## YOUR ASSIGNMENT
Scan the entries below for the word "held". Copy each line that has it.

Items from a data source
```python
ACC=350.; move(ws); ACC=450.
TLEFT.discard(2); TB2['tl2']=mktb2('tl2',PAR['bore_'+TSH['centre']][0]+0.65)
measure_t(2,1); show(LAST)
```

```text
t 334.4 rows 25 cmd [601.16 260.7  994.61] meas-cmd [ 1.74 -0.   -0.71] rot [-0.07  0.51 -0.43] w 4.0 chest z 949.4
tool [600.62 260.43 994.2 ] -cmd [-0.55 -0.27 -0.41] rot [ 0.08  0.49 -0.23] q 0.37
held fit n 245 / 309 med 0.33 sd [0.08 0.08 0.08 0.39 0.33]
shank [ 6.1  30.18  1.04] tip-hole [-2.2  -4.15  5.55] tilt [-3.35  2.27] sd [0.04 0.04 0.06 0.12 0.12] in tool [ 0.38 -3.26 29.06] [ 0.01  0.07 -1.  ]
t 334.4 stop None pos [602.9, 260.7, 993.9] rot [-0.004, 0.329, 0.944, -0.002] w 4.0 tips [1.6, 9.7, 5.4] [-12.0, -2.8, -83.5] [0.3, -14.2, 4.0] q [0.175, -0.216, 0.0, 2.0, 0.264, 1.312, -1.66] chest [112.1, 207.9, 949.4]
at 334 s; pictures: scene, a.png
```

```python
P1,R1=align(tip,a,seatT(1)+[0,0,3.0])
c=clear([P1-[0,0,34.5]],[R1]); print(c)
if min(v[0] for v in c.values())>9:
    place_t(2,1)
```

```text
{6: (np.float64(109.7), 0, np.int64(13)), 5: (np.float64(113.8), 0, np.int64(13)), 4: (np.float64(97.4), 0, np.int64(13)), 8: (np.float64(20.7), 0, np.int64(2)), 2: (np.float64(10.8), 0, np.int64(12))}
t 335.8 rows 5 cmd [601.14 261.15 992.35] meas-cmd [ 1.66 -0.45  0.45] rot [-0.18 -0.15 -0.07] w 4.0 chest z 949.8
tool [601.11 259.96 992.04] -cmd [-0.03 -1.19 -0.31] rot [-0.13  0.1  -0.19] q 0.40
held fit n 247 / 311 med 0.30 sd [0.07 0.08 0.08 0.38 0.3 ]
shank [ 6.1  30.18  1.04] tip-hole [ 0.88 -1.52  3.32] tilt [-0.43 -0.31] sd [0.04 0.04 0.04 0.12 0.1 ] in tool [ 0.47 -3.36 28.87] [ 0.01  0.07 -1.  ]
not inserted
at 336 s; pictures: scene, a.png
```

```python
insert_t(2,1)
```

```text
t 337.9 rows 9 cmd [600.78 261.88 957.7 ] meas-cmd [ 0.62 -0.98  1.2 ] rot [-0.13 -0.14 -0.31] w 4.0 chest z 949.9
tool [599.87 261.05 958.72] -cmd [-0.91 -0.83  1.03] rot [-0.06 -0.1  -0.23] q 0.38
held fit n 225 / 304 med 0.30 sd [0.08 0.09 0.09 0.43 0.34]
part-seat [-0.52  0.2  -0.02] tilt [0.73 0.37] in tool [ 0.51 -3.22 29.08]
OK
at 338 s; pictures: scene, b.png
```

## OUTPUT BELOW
held fit n 245 / 309 med 0.33 sd [0.08 0.08 0.08 0.39 0.33]
held fit n 247 / 311 med 0.30 sd [0.07 0.08 0.08 0.38 0.3 ]
held fit n 225 / 304 med 0.30 sd [0.08 0.09 0.09 0.43 0.34]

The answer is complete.